Quelle est la singularité de votre amour filial ?
Ma mère est l’amour primordial de ma vie. Elle est morte quand j’avais 10 ans. Après son décès, elle est devenue à mes yeux une sorte de déesse. Elle s’appelait Luna (« Lune ») et, quand je vois la pleine lune, je sens sa présence. Sa perte m’a donné un grand besoin d’amour, car elle a laissé un immense vide en moi.
Quant à mon père, j’avais un ressentiment contre lui car, pensant me protéger de trop d’émotions, il m’a bêtement caché la mort de ma mère. Il m’a privé de lui dire au revoir. Je ne me suis vraiment réconcilié avec lui qu’après des années.
Finalement, Edwige et vous aviez une épine liée à vos enfances ?
Exactement. Le père d’Edwige était un médecin bohème qui ne se faisait pas payer et fréquentait les artistes. Il avait été chassé par la mère d’Edwige, elle aussi médecin, mais très bourgeoise.
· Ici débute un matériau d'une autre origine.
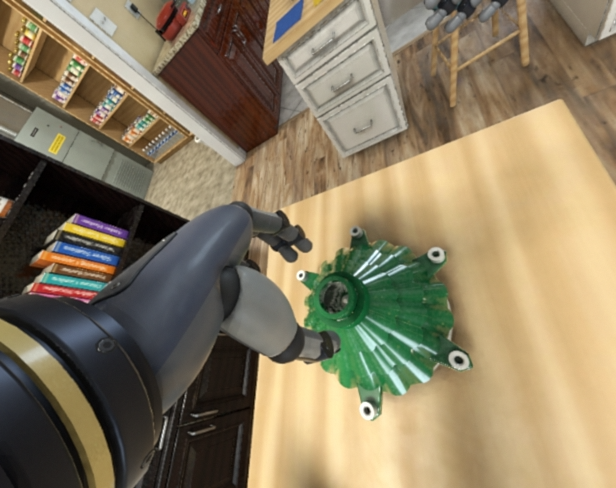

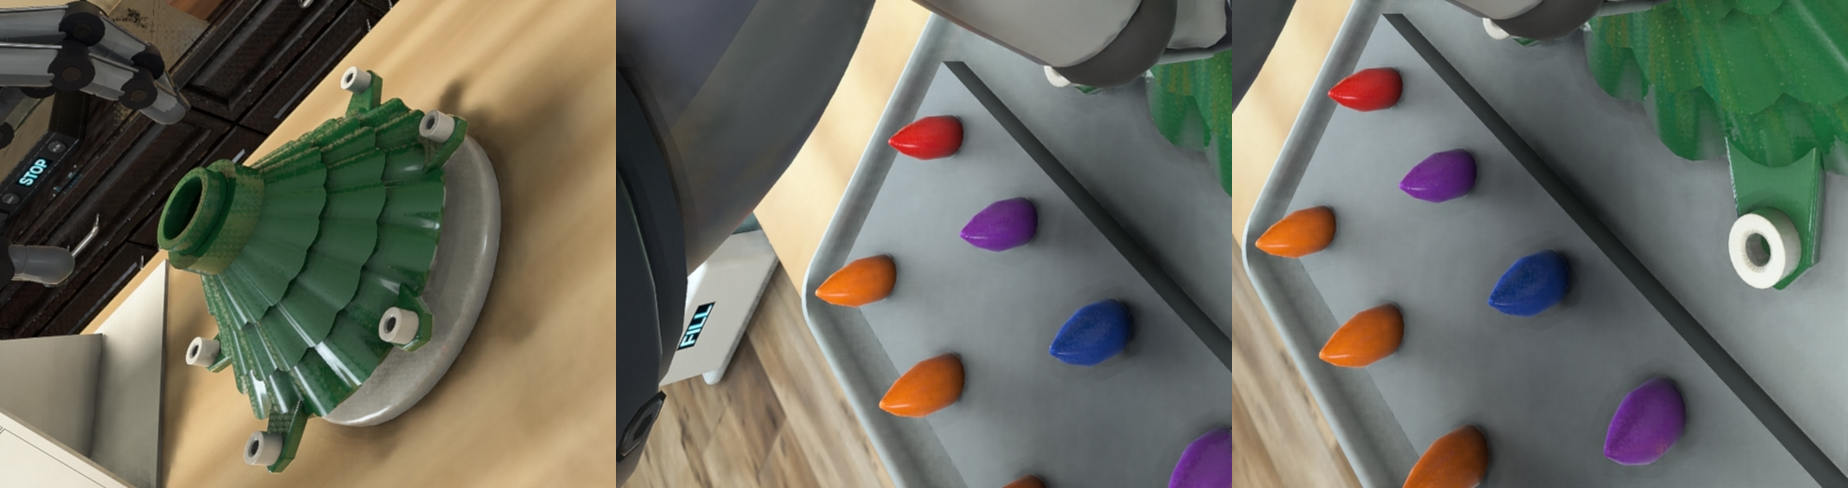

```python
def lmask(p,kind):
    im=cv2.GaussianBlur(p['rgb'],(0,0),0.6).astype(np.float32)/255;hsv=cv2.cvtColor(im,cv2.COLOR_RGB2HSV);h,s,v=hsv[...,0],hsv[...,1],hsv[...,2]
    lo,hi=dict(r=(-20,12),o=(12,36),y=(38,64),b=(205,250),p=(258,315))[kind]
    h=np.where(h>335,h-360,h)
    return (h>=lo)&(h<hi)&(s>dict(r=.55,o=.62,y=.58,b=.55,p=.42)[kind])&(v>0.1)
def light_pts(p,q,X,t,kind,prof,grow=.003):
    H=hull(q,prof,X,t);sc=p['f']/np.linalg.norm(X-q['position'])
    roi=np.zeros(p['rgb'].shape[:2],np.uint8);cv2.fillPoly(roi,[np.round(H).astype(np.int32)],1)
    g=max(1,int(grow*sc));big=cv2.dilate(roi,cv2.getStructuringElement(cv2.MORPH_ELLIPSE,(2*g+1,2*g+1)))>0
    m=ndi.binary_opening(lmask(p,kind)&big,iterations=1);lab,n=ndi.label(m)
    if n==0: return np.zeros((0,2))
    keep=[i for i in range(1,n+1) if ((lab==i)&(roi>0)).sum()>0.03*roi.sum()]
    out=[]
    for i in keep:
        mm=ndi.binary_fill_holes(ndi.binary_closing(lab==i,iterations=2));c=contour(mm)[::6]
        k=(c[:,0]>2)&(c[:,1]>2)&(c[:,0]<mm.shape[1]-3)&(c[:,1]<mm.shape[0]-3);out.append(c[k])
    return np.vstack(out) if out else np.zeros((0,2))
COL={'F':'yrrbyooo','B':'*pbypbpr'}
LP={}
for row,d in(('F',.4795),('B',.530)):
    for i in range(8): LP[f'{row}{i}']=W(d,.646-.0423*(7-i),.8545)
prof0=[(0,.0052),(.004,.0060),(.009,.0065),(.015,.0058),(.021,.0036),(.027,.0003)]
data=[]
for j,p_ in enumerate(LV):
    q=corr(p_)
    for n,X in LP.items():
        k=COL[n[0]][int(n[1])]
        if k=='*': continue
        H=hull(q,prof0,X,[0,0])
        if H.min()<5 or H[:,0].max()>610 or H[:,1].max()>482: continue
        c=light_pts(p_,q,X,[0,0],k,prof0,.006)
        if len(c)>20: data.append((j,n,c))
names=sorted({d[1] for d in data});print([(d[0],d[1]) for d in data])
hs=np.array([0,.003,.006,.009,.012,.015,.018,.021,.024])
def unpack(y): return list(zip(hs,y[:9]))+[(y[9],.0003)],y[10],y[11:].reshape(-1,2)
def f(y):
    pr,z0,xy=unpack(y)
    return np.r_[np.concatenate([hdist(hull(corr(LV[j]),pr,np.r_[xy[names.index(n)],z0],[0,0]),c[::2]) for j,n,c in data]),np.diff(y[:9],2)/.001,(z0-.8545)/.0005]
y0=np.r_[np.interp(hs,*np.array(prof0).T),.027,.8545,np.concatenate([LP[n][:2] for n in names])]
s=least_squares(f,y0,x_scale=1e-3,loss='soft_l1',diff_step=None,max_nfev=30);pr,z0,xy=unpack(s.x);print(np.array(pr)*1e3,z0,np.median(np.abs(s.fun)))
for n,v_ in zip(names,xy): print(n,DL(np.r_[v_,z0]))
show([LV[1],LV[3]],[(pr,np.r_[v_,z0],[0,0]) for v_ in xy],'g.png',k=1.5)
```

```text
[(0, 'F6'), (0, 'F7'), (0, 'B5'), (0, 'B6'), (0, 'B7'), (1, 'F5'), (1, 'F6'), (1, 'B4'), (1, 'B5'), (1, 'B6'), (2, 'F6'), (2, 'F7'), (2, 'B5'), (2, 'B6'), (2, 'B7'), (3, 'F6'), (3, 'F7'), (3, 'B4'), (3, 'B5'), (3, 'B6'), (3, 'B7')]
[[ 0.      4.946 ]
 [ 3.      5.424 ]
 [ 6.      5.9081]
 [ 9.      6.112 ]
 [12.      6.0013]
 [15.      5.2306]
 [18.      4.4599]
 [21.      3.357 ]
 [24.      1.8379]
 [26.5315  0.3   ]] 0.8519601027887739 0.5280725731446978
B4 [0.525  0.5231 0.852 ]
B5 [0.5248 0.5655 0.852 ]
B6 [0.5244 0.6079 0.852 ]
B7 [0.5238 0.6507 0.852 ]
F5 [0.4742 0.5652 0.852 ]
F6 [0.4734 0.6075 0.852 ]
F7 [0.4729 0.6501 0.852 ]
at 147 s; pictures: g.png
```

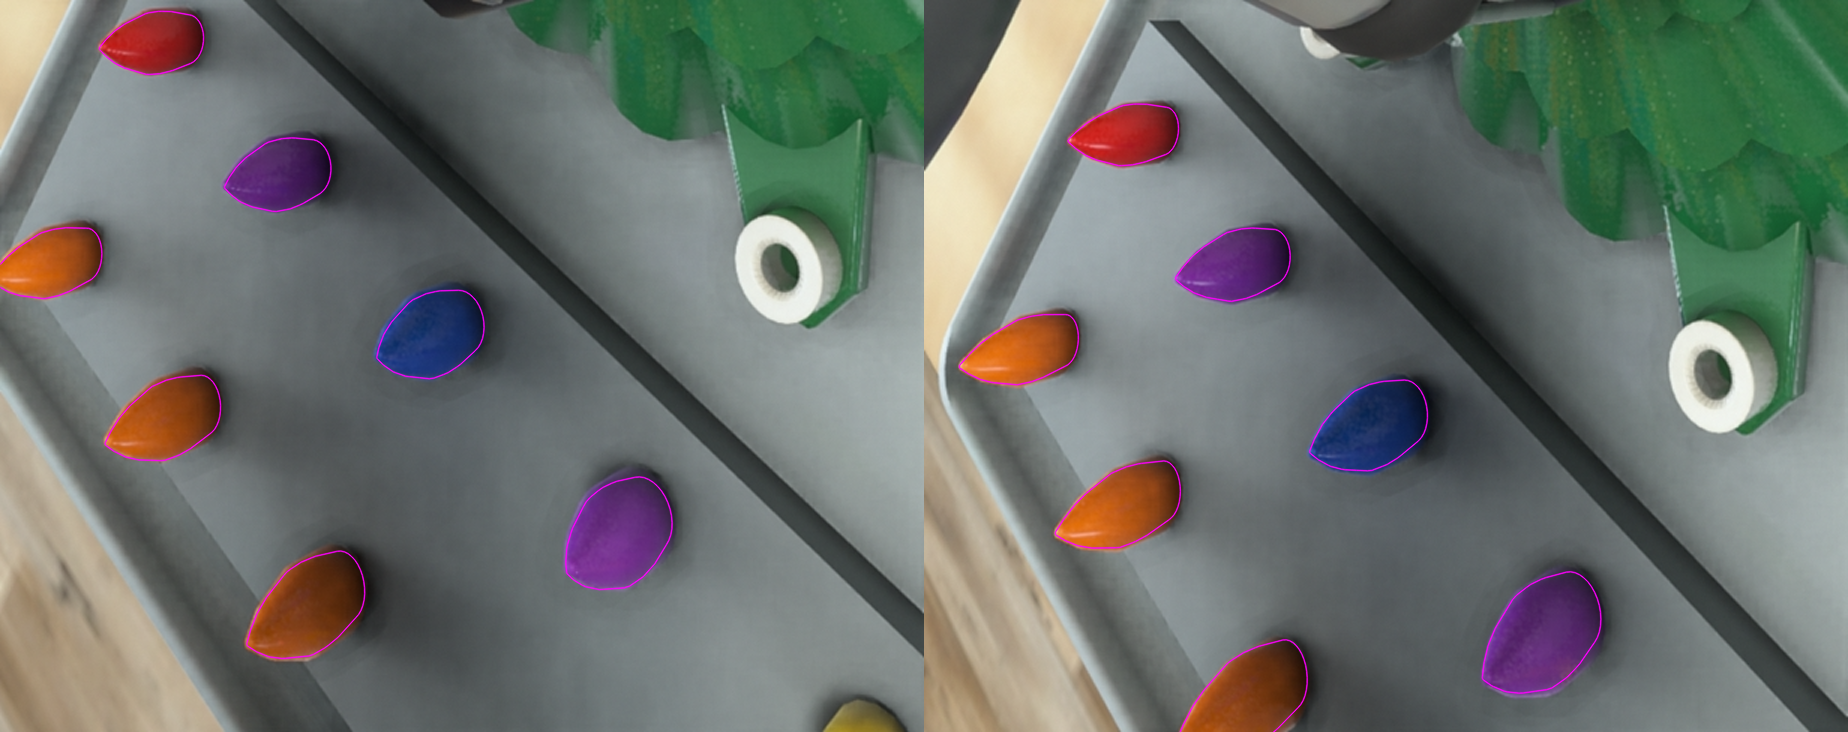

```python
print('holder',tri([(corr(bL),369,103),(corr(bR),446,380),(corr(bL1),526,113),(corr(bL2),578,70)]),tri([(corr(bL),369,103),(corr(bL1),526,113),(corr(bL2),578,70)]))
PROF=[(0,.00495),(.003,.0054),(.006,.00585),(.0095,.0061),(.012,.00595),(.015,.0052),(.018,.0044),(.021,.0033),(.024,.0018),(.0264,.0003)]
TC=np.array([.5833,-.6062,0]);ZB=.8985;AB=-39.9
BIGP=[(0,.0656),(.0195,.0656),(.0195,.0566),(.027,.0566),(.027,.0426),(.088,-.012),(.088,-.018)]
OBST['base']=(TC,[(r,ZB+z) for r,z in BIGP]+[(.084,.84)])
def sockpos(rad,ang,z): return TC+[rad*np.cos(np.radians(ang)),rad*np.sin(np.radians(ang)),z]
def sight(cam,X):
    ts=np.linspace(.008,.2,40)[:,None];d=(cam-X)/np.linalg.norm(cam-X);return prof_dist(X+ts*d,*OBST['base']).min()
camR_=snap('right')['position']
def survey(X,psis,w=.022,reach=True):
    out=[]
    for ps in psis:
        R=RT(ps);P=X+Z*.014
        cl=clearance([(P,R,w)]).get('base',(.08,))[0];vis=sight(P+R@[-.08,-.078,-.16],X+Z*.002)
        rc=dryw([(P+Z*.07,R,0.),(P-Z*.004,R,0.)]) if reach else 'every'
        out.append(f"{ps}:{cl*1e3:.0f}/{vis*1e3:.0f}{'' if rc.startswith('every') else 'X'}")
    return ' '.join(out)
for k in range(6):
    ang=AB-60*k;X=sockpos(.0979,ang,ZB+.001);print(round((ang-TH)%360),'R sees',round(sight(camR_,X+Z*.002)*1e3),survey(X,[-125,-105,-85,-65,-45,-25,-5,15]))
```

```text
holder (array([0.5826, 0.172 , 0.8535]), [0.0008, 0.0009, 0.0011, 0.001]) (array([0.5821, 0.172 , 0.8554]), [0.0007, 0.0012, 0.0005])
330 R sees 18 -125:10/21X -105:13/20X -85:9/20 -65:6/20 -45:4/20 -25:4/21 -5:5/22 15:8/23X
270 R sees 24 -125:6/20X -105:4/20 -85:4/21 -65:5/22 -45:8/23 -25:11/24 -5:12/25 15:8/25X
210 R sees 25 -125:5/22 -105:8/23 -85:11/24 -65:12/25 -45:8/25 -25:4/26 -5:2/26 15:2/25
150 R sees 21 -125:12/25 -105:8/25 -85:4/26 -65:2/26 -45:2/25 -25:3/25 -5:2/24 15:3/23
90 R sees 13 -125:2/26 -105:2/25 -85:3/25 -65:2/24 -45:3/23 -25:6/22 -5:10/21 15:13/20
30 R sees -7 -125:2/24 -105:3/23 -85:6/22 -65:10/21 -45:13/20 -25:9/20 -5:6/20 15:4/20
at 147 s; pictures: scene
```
Edwige m’a toujours dit que son père était pour elle un étranger. Cependant, à deux ou trois occasions, j’ai constaté que quelque chose se déchirait en elle quand on l’évoquait. C’était la racine de son caractère renfermé : elle cachait cette douleur. D’autant qu’Edwige a toujours eu le sentiment que sa mère ne l’aimait pas.(…)
Pensez-vous pouvoir aimer de nouveau ?
Oui. J’éprouve d’ailleurs actuellement un sentiment amoureux pour quelqu’un, mais ce nouvel amour n’effacera pas celui pour Edwige. J’ai découvert en chacune des femmes que j’ai aimées une souffrance d’enfant. Est-ce par télépathie ? Est-ce dans l’expression du regard qui me donne un message subliminaire qu’avec le temps je comprends ? En fait, c’est une chose mystérieuse, mais je suis un éternel amoureux. C’est à la fois ma pathologie (la perte de ma mère a créé un vide absolu) et ma santé (l’amour est la santé de l’âme). Parfois, je me dis qu’il s’agit d’une sorte de maladie. Mais, finalement, je crois que je suis un être très simple et normal. Car il faut aimer, aimer encore. Le philosophe Vladimir Jankélévitch est celui qui a le mieux exprimé ces choses-là en écrivant : « Le je-ne-sais-quoi et le presque-rien sont les choses les plus importantes dans la vie. »
■ Edgar Morin a publié un livre dédié à sa femme, Edwige, l’inséparable (Fayard, 2009).